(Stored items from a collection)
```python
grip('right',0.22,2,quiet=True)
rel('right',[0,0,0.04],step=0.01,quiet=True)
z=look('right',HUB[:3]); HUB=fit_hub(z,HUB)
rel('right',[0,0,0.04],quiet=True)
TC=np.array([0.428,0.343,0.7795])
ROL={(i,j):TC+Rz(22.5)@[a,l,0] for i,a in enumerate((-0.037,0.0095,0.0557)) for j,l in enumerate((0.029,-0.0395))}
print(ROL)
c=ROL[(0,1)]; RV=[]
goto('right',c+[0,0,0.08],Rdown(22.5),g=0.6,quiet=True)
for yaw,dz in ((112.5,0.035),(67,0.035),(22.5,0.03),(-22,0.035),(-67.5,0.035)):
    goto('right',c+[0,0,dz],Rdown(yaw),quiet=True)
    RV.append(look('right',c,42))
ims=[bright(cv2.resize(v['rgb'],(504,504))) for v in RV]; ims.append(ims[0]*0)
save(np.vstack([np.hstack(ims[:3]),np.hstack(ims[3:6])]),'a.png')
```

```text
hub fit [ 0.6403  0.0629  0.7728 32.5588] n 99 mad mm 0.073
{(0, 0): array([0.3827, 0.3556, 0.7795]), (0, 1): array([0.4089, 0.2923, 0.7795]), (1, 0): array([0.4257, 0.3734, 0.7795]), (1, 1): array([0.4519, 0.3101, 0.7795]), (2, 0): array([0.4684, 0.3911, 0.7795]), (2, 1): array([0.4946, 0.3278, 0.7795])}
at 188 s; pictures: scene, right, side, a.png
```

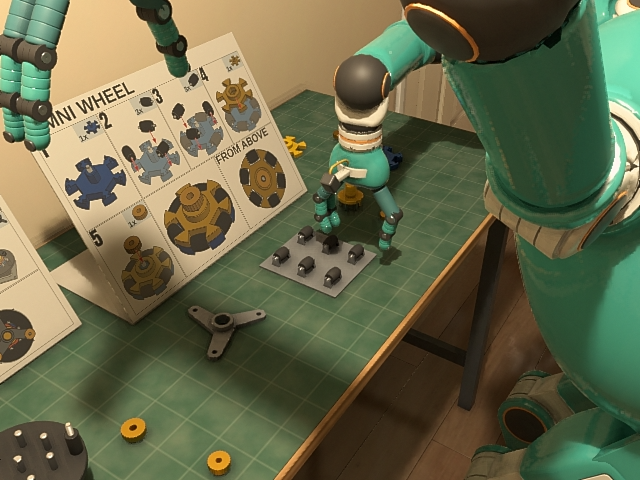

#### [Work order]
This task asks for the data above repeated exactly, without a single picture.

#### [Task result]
```python
grip('right',0.22,2,quiet=True)
rel('right',[0,0,0.04],step=0.01,quiet=True)
z=look('right',HUB[:3]); HUB=fit_hub(z,HUB)
rel('right',[0,0,0.04],quiet=True)
TC=np.array([0.428,0.343,0.7795])
ROL={(i,j):TC+Rz(22.5)@[a,l,0] for i,a in enumerate((-0.037,0.0095,0.0557)) for j,l in enumerate((0.029,-0.0395))}
print(ROL)
c=ROL[(0,1)]; RV=[]
goto('right',c+[0,0,0.08],Rdown(22.5),g=0.6,quiet=True)
for yaw,dz in ((112.5,0.035),(67,0.035),(22.5,0.03),(-22,0.035),(-67.5,0.035)):
    goto('right',c+[0,0,dz],Rdown(yaw),quiet=True)
    RV.append(look('right',c,42))
ims=[bright(cv2.resize(v['rgb'],(504,504))) for v in RV]; ims.append(ims[0]*0)
save(np.vstack([np.hstack(ims[:3]),np.hstack(ims[3:6])]),'a.png')
```

```text
hub fit [ 0.6403  0.0629  0.7728 32.5588] n 99 mad mm 0.073
{(0, 0): array([0.3827, 0.3556, 0.7795]), (0, 1): array([0.4089, 0.2923, 0.7795]), (1, 0): array([0.4257, 0.3734, 0.7795]), (1, 1): array([0.4519, 0.3101, 0.7795]), (2, 0): array([0.4684, 0.3911, 0.7795]), (2, 1): array([0.4946, 0.3278, 0.7795])}
at 188 s; pictures: scene, right, side, a.png
```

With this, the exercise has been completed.